In 1942, Gottesmann replaced Robert Mann on the faculty of the Bay View Summer College of Liberal Arts in Bay View, Michigan, now known as the Bay View Music Festival. The school was connected with Albion College. Gottesmann taught violin and performed as soloist and leader of the string quartet. Daniel Majeske studied with Gottesmann in 1948-9 before joining the Cleveland Orchestra in 1955 where he served as Concertmaster from 1969-1993. Peter Sparling, leading dancer with Martha Graham and Distinguished Professor at U-M, was another student of Gottemann in Bay View. Gottesmann remained with the festival 28 years until his death.

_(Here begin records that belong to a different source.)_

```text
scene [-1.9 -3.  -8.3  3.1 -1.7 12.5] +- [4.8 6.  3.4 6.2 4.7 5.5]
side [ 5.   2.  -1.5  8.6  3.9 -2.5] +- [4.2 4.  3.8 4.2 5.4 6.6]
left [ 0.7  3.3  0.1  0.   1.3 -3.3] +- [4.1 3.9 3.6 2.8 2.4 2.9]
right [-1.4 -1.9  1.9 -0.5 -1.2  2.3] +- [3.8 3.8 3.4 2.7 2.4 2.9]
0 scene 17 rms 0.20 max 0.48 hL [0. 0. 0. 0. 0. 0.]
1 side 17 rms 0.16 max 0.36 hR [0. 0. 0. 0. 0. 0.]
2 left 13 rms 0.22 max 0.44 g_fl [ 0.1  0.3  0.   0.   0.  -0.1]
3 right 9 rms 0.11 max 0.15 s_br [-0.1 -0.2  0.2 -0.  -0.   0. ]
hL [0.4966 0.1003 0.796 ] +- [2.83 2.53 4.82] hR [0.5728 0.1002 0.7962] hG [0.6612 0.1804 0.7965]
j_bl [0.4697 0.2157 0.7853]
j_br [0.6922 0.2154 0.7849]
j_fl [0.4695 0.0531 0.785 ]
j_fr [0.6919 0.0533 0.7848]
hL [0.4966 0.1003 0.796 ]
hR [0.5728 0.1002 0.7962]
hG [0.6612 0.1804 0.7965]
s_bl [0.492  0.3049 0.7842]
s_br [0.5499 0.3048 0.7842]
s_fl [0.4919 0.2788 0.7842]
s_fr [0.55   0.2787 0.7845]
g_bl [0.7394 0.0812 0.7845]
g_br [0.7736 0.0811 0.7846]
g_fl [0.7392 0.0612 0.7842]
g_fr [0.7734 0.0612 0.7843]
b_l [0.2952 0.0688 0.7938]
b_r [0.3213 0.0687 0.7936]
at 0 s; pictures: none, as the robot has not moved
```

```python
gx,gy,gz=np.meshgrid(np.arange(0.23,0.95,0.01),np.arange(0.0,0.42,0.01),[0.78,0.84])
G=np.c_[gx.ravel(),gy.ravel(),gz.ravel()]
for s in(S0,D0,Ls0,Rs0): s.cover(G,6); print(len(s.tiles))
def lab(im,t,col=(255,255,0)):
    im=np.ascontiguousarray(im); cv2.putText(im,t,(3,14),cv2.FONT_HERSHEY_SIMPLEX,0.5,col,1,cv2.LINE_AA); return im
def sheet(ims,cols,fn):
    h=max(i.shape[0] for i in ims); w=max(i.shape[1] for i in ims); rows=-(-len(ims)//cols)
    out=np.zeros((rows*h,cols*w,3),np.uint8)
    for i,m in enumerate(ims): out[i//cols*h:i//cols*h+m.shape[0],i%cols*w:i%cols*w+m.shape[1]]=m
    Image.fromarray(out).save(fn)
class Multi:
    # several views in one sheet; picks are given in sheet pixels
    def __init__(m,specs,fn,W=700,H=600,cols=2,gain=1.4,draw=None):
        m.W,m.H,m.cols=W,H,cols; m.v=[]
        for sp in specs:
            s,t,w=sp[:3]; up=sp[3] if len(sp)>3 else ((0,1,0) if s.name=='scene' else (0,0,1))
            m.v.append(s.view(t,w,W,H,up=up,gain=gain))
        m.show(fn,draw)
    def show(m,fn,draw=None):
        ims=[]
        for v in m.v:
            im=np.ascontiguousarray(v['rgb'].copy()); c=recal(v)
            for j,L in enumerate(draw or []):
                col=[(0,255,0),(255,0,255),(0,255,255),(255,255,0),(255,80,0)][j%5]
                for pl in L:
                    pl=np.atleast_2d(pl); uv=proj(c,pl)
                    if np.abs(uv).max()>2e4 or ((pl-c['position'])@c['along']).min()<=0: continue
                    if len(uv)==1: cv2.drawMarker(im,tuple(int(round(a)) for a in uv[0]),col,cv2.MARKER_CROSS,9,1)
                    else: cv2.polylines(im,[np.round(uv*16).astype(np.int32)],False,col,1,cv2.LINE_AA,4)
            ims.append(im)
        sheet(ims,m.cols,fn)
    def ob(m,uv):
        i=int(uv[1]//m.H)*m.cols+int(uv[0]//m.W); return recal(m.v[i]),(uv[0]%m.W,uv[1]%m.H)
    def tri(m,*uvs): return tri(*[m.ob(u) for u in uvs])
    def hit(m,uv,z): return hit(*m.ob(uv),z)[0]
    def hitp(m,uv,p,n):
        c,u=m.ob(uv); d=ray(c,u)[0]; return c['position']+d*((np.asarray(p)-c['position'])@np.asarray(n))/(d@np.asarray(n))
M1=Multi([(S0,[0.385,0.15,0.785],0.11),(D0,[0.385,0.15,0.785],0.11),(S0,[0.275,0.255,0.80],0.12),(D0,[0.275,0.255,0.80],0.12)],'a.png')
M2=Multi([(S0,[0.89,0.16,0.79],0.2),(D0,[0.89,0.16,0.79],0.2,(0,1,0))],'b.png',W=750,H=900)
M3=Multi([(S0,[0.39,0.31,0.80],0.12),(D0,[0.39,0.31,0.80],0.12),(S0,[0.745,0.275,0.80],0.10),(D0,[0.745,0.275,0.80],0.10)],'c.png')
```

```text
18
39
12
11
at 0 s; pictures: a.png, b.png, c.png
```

In 1946, Adolf Busch asked Gottesmann to join the Busch Quartet as violist. For the next six years, he performed in New York and toured the British Isles, Europe, and South America with the group. Beside concert appearances, he made recordings and performed radio broadcasts. The recording of Beethoven's String Quartet Op.59, No. 3. he made with the group in 1951 was awarded the Deutscher Schallplattenpreis when it was re-released November 1, 1998. Author Tully Potter states that the high quality of Gottesmann's playing can be assessed from the 1949 recording of Brahms' String Quartet No. 3 in B♭ major, Op. 67. The 1949 recording of Brahms' Piano Quartet in G minor. Op.25 with Adolf Busch, Hermann Busch, Hugo Gottesmann, and Rudolf Serkin is highly regarded.

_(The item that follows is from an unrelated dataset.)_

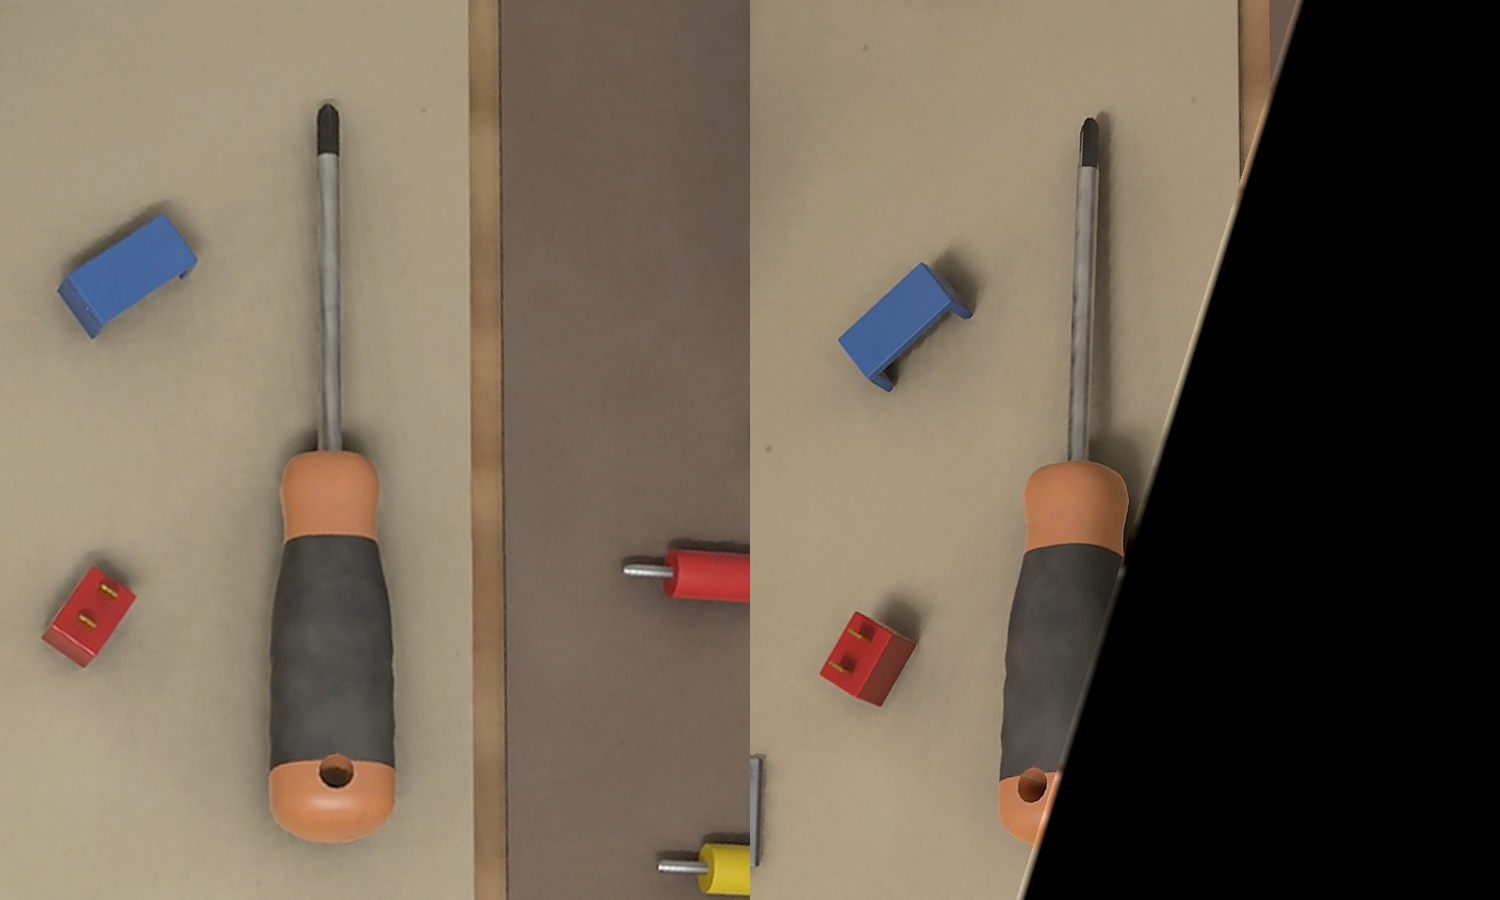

When Adolf Busch's death forced the Busch Quartet to disband in 1952, Igor Buketoff offered Gottesmann the concertmaster position of the Fort Wayne Philharmonic. During Gottesmann's Fort Wayne tenure, Yehudi Menuhin, Nathan Milstein, Isaac Stern and Rudolf Serkin soloed with the orchestra. Gottesmann also conducted ballet performances and led the string quartet.

==Death==
Gottesmann was diagnosed with stomach cancer in 1951. The cancer was arrested and Gottesmann resumed his career. In 1969, he was again diagnosed with stomach cancer and died January 22, 1970, in Fort Wayne, Indiana.

==Compositions written for Gottesmann==
For Gottesmann's debut, Hugo Kauder dedicated to the violinist his Sonate für Violine und Klavier in 1919. He also composed his Sonata in G minor for Violin and String Quartet for Gottesmann. in 1923, and his Zwei kleine Sonaten für Violine in 1933. Josef Matthias Hauer (1883-1959) composed his Stücke für Violine und Klavier Op. 41 for Professor Gottesmann now in the collection of the Austrian National Library. Eduard Frank, violinist with the Vienna Philharmonic and later Holocaust victim, composed the Gottesmann-Serenade in 1929 for his friend. Composer Richard Stöhr dedicated his String Quartet E Minor Op. 114 to Gottesmann in the 1940s. Later Adolf Busch composed Prelude and Fugato for Solo Viola for Gottesmann's 52nd birthday.

Gottesmann played a Carlo Ferdinando Landolfi violin. In the Busch Quartet, he performed on a small Domenico Busan viola which Rudolf Serkin borrowed from Austrian collector Elisabeth Bondy, widow of Oskar Bondy.